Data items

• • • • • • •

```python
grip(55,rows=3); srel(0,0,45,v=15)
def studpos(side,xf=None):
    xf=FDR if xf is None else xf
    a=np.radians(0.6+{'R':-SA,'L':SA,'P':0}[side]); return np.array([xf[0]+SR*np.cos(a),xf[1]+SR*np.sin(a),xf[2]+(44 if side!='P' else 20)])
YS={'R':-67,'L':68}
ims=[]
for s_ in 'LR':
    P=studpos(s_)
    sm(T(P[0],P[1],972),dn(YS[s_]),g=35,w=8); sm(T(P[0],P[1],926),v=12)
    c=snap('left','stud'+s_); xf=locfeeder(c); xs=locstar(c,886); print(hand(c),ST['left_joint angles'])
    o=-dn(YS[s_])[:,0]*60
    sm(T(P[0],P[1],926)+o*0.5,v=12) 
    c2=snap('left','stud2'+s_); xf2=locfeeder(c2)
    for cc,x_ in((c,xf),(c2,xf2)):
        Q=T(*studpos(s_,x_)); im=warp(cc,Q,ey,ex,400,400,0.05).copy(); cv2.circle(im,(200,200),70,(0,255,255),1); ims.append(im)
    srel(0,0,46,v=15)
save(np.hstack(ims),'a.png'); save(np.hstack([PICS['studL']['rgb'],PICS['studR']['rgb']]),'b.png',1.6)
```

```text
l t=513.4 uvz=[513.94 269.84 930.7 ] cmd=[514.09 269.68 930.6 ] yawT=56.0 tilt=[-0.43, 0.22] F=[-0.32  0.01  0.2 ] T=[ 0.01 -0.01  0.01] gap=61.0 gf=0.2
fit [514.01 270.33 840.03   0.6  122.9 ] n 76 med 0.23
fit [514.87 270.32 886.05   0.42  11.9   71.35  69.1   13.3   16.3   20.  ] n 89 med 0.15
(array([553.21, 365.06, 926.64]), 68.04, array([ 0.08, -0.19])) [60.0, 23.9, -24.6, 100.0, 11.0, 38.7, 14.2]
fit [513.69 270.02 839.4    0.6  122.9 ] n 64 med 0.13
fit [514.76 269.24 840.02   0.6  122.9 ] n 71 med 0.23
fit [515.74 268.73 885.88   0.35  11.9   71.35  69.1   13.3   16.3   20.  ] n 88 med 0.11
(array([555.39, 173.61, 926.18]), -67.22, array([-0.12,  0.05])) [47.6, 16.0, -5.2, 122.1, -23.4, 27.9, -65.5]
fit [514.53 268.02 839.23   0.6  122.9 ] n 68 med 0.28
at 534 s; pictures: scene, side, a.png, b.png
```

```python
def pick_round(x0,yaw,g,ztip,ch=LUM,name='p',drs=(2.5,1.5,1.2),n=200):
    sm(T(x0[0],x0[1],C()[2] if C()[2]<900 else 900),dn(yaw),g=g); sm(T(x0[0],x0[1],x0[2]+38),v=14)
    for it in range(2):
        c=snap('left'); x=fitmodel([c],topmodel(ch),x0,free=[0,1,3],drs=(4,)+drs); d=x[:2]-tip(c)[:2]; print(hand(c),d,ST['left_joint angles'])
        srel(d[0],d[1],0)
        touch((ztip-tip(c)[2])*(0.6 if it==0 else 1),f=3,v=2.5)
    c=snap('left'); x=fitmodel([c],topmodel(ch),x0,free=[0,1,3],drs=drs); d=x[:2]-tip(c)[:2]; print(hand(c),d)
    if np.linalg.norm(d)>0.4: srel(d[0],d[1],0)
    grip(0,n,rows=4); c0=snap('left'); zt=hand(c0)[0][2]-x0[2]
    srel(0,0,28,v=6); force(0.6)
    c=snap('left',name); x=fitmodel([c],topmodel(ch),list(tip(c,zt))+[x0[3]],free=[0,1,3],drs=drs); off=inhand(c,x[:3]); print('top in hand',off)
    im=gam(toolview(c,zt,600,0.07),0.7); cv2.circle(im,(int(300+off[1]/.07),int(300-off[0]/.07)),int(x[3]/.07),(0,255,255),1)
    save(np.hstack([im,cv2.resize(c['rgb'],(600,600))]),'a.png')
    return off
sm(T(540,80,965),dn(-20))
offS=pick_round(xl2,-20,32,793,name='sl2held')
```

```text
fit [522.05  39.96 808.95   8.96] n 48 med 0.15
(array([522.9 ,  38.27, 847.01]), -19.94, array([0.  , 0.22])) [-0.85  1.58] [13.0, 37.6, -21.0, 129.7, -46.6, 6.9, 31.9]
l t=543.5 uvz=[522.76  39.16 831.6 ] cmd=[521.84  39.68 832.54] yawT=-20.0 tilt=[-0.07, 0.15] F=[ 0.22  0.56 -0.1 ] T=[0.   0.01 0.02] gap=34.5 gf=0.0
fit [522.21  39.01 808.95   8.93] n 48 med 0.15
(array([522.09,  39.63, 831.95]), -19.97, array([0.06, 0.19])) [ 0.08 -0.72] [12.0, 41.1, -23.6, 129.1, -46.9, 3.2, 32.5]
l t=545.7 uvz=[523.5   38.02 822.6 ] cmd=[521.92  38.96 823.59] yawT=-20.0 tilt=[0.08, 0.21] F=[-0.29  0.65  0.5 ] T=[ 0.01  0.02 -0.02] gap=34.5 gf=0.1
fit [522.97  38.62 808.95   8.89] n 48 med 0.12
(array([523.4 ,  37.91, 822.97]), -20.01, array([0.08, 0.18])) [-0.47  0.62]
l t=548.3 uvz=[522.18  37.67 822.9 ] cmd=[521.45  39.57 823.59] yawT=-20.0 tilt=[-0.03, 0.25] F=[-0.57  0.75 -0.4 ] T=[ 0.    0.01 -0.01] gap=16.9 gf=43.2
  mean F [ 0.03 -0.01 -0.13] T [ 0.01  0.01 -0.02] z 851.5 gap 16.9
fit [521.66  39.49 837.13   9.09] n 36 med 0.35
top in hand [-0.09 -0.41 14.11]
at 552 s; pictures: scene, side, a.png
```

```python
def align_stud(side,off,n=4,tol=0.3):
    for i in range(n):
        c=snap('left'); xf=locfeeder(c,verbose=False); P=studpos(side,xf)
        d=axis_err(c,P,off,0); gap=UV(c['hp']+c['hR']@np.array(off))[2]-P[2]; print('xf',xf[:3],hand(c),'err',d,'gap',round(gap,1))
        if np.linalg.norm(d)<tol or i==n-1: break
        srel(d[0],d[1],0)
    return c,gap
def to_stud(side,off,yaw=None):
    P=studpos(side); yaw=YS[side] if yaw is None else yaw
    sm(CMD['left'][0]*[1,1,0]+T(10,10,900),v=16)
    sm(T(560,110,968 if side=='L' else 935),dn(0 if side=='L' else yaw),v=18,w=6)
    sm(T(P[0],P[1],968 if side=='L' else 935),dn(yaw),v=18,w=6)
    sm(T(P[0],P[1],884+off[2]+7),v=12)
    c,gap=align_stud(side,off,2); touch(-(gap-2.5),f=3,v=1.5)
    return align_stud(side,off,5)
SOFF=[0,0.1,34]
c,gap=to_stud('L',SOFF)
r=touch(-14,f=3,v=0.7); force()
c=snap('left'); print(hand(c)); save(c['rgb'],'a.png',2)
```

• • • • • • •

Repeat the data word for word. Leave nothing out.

```python
grip(55,rows=3); srel(0,0,45,v=15)
def studpos(side,xf=None):
    xf=FDR if xf is None else xf
    a=np.radians(0.6+{'R':-SA,'L':SA,'P':0}[side]); return np.array([xf[0]+SR*np.cos(a),xf[1]+SR*np.sin(a),xf[2]+(44 if side!='P' else 20)])
YS={'R':-67,'L':68}
ims=[]
for s_ in 'LR':
    P=studpos(s_)
    sm(T(P[0],P[1],972),dn(YS[s_]),g=35,w=8); sm(T(P[0],P[1],926),v=12)
    c=snap('left','stud'+s_); xf=locfeeder(c); xs=locstar(c,886); print(hand(c),ST['left_joint angles'])
    o=-dn(YS[s_])[:,0]*60
    sm(T(P[0],P[1],926)+o*0.5,v=12) 
    c2=snap('left','stud2'+s_); xf2=locfeeder(c2)
    for cc,x_ in((c,xf),(c2,xf2)):
        Q=T(*studpos(s_,x_)); im=warp(cc,Q,ey,ex,400,400,0.05).copy(); cv2.circle(im,(200,200),70,(0,255,255),1); ims.append(im)
    srel(0,0,46,v=15)
save(np.hstack(ims),'a.png'); save(np.hstack([PICS['studL']['rgb'],PICS['studR']['rgb']]),'b.png',1.6)
```

```text
l t=513.4 uvz=[513.94 269.84 930.7 ] cmd=[514.09 269.68 930.6 ] yawT=56.0 tilt=[-0.43, 0.22] F=[-0.32  0.01  0.2 ] T=[ 0.01 -0.01  0.01] gap=61.0 gf=0.2
fit [514.01 270.33 840.03   0.6  122.9 ] n 76 med 0.23
fit [514.87 270.32 886.05   0.42  11.9   71.35  69.1   13.3   16.3   20.  ] n 89 med 0.15
(array([553.21, 365.06, 926.64]), 68.04, array([ 0.08, -0.19])) [60.0, 23.9, -24.6, 100.0, 11.0, 38.7, 14.2]
fit [513.69 270.02 839.4    0.6  122.9 ] n 64 med 0.13
fit [514.76 269.24 840.02   0.6  122.9 ] n 71 med 0.23
fit [515.74 268.73 885.88   0.35  11.9   71.35  69.1   13.3   16.3   20.  ] n 88 med 0.11
(array([555.39, 173.61, 926.18]), -67.22, array([-0.12,  0.05])) [47.6, 16.0, -5.2, 122.1, -23.4, 27.9, -65.5]
fit [514.53 268.02 839.23   0.6  122.9 ] n 68 med 0.28
at 534 s; pictures: scene, side, a.png, b.png
```

```python
def pick_round(x0,yaw,g,ztip,ch=LUM,name='p',drs=(2.5,1.5,1.2),n=200):
    sm(T(x0[0],x0[1],C()[2] if C()[2]<900 else 900),dn(yaw),g=g); sm(T(x0[0],x0[1],x0[2]+38),v=14)
    for it in range(2):
        c=snap('left'); x=fitmodel([c],topmodel(ch),x0,free=[0,1,3],drs=(4,)+drs); d=x[:2]-tip(c)[:2]; print(hand(c),d,ST['left_joint angles'])
        srel(d[0],d[1],0)
        touch((ztip-tip(c)[2])*(0.6 if it==0 else 1),f=3,v=2.5)
    c=snap('left'); x=fitmodel([c],topmodel(ch),x0,free=[0,1,3],drs=drs); d=x[:2]-tip(c)[:2]; print(hand(c),d)
    if np.linalg.norm(d)>0.4: srel(d[0],d[1],0)
    grip(0,n,rows=4); c0=snap('left'); zt=hand(c0)[0][2]-x0[2]
    srel(0,0,28,v=6); force(0.6)
    c=snap('left',name); x=fitmodel([c],topmodel(ch),list(tip(c,zt))+[x0[3]],free=[0,1,3],drs=drs); off=inhand(c,x[:3]); print('top in hand',off)
    im=gam(toolview(c,zt,600,0.07),0.7); cv2.circle(im,(int(300+off[1]/.07),int(300-off[0]/.07)),int(x[3]/.07),(0,255,255),1)
    save(np.hstack([im,cv2.resize(c['rgb'],(600,600))]),'a.png')
    return off
sm(T(540,80,965),dn(-20))
offS=pick_round(xl2,-20,32,793,name='sl2held')
```

```text
fit [522.05  39.96 808.95   8.96] n 48 med 0.15
(array([522.9 ,  38.27, 847.01]), -19.94, array([0.  , 0.22])) [-0.85  1.58] [13.0, 37.6, -21.0, 129.7, -46.6, 6.9, 31.9]
l t=543.5 uvz=[522.76  39.16 831.6 ] cmd=[521.84  39.68 832.54] yawT=-20.0 tilt=[-0.07, 0.15] F=[ 0.22  0.56 -0.1 ] T=[0.   0.01 0.02] gap=34.5 gf=0.0
fit [522.21  39.01 808.95   8.93] n 48 med 0.15
(array([522.09,  39.63, 831.95]), -19.97, array([0.06, 0.19])) [ 0.08 -0.72] [12.0, 41.1, -23.6, 129.1, -46.9, 3.2, 32.5]
l t=545.7 uvz=[523.5   38.02 822.6 ] cmd=[521.92  38.96 823.59] yawT=-20.0 tilt=[0.08, 0.21] F=[-0.29  0.65  0.5 ] T=[ 0.01  0.02 -0.02] gap=34.5 gf=0.1
fit [522.97  38.62 808.95   8.89] n 48 med 0.12
(array([523.4 ,  37.91, 822.97]), -20.01, array([0.08, 0.18])) [-0.47  0.62]
l t=548.3 uvz=[522.18  37.67 822.9 ] cmd=[521.45  39.57 823.59] yawT=-20.0 tilt=[-0.03, 0.25] F=[-0.57  0.75 -0.4 ] T=[ 0.    0.01 -0.01] gap=16.9 gf=43.2
  mean F [ 0.03 -0.01 -0.13] T [ 0.01  0.01 -0.02] z 851.5 gap 16.9
fit [521.66  39.49 837.13   9.09] n 36 med 0.35
top in hand [-0.09 -0.41 14.11]
at 552 s; pictures: scene, side, a.png
```

```python
def align_stud(side,off,n=4,tol=0.3):
    for i in range(n):
        c=snap('left'); xf=locfeeder(c,verbose=False); P=studpos(side,xf)
        d=axis_err(c,P,off,0); gap=UV(c['hp']+c['hR']@np.array(off))[2]-P[2]; print('xf',xf[:3],hand(c),'err',d,'gap',round(gap,1))
        if np.linalg.norm(d)<tol or i==n-1: break
        srel(d[0],d[1],0)
    return c,gap
def to_stud(side,off,yaw=None):
    P=studpos(side); yaw=YS[side] if yaw is None else yaw
    sm(CMD['left'][0]*[1,1,0]+T(10,10,900),v=16)
    sm(T(560,110,968 if side=='L' else 935),dn(0 if side=='L' else yaw),v=18,w=6)
    sm(T(P[0],P[1],968 if side=='L' else 935),dn(yaw),v=18,w=6)
    sm(T(P[0],P[1],884+off[2]+7),v=12)
    c,gap=align_stud(side,off,2); touch(-(gap-2.5),f=3,v=1.5)
    return align_stud(side,off,5)
SOFF=[0,0.1,34]
c,gap=to_stud('L',SOFF)
r=touch(-14,f=3,v=0.7); force()
c=snap('left'); print(hand(c)); save(c['rgb'],'a.png',2)
```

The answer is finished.